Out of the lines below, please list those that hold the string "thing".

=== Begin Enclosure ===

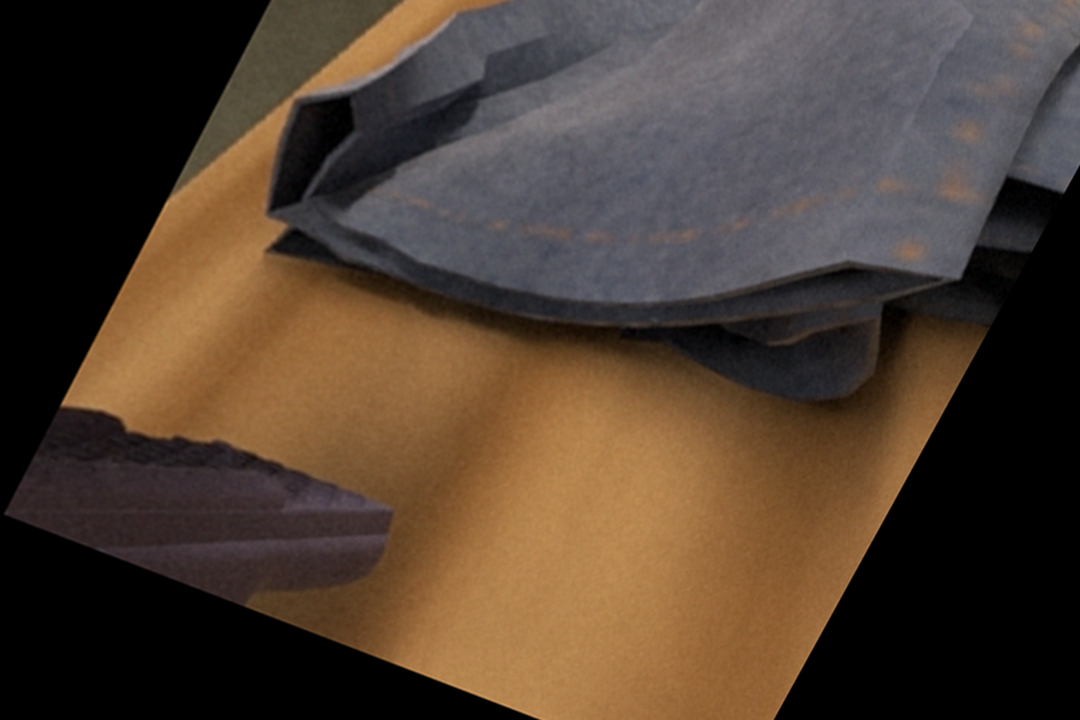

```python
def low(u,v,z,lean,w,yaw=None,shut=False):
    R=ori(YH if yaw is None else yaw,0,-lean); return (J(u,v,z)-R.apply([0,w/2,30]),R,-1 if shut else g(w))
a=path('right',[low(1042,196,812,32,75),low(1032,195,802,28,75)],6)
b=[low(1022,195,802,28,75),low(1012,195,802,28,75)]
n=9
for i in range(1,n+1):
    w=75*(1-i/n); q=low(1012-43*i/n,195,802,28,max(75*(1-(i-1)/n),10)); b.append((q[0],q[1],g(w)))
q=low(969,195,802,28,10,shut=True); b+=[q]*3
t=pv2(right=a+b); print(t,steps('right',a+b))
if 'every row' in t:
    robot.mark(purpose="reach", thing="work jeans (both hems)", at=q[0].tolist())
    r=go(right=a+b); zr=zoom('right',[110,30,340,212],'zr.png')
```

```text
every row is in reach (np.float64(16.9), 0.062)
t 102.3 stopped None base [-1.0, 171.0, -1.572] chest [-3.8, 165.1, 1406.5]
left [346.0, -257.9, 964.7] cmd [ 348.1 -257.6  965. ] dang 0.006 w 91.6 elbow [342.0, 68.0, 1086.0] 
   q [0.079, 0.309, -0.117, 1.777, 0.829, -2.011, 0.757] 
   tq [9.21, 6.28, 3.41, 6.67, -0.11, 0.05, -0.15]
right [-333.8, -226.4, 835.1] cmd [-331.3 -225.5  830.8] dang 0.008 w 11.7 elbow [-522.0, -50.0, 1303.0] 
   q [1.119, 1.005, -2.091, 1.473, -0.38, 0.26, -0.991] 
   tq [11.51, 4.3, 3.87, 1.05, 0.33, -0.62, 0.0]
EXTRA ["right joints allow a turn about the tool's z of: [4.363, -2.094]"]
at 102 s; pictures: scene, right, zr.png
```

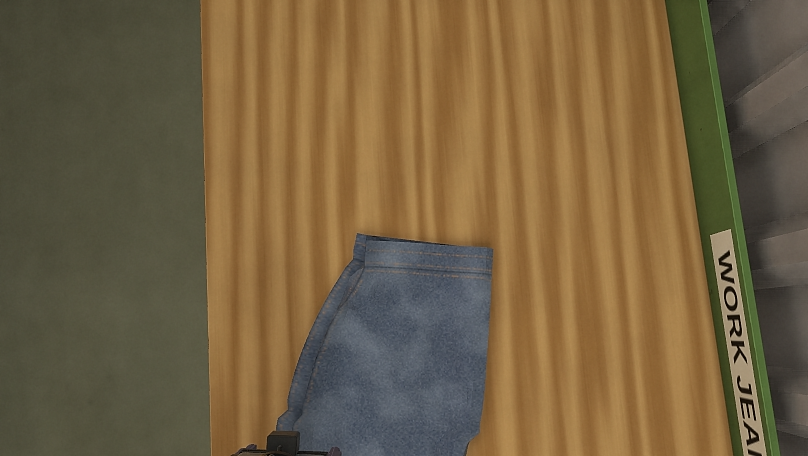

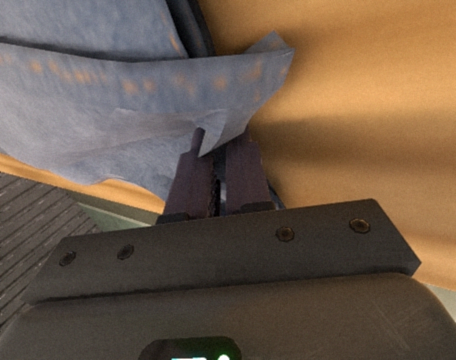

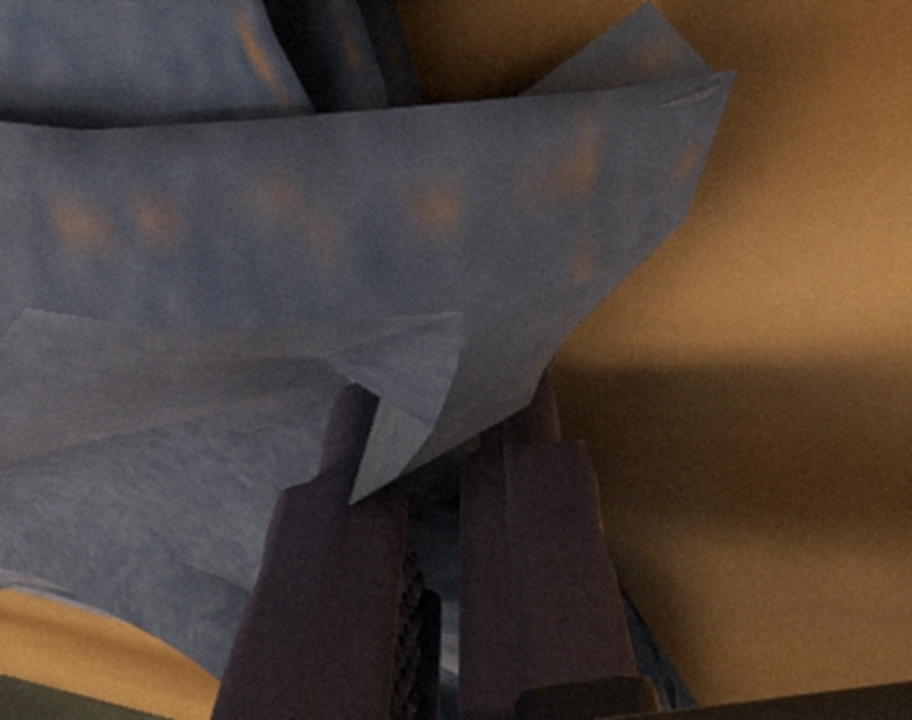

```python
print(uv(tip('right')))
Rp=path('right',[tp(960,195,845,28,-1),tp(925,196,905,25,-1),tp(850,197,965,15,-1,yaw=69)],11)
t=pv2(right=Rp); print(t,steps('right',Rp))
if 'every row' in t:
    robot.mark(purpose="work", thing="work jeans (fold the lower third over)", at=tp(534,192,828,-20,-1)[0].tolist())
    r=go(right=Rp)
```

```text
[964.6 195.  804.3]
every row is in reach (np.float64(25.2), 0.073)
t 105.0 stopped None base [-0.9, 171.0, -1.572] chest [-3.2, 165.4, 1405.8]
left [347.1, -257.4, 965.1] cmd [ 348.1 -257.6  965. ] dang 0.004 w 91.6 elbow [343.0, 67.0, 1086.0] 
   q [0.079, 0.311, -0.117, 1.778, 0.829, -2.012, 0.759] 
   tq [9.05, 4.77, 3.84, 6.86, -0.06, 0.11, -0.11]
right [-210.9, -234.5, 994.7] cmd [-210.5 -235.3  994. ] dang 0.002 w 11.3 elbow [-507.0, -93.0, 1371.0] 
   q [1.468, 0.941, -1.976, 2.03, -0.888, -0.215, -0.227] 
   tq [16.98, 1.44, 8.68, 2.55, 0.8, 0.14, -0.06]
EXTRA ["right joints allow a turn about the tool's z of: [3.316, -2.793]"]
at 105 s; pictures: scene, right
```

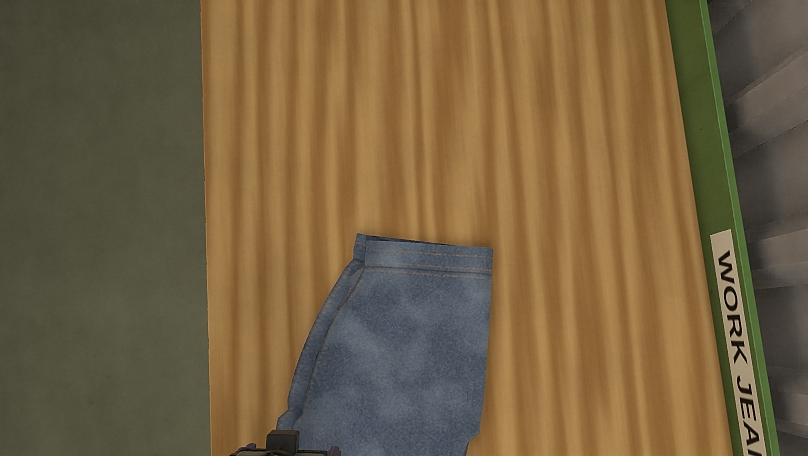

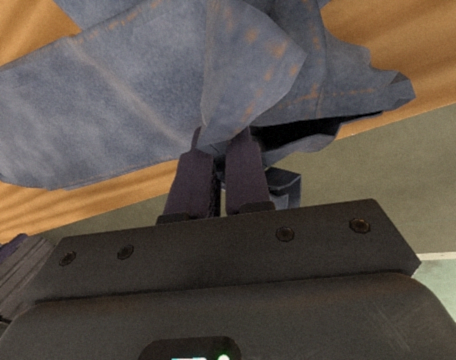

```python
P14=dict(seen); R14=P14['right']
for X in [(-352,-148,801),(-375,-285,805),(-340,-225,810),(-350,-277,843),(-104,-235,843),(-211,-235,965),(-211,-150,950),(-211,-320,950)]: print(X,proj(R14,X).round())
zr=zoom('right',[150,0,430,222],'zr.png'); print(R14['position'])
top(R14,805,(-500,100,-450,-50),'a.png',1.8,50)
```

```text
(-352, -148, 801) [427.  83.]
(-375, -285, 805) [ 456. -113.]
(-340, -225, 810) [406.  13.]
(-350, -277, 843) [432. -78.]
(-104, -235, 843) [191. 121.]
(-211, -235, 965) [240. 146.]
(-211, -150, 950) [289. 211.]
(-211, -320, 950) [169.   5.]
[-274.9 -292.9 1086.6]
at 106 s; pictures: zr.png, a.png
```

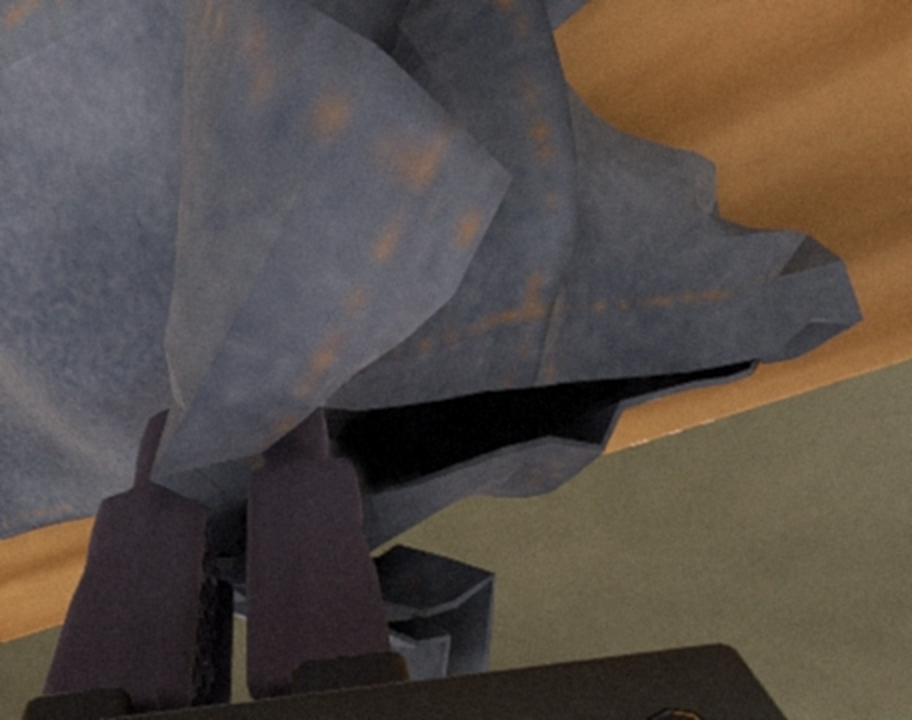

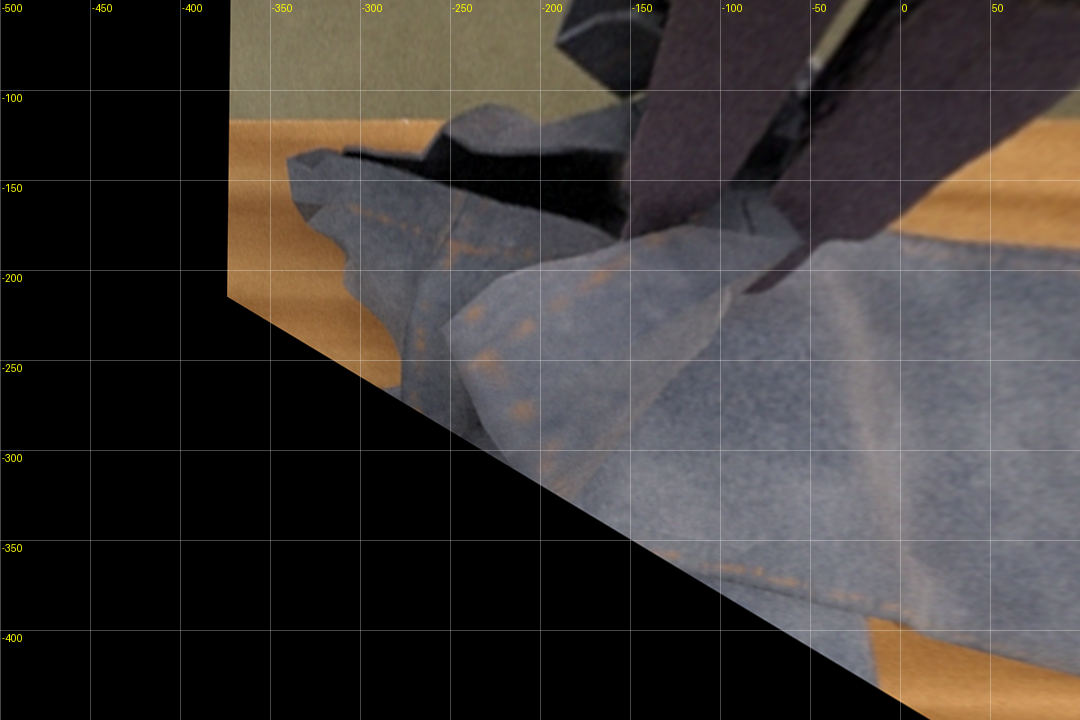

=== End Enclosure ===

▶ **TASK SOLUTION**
    robot.mark(purpose="reach", thing="work jeans (both hems)", at=q[0].tolist())
    robot.mark(purpose="work", thing="work jeans (fold the lower third over)", at=tp(534,192,828,-20,-1)[0].tolist())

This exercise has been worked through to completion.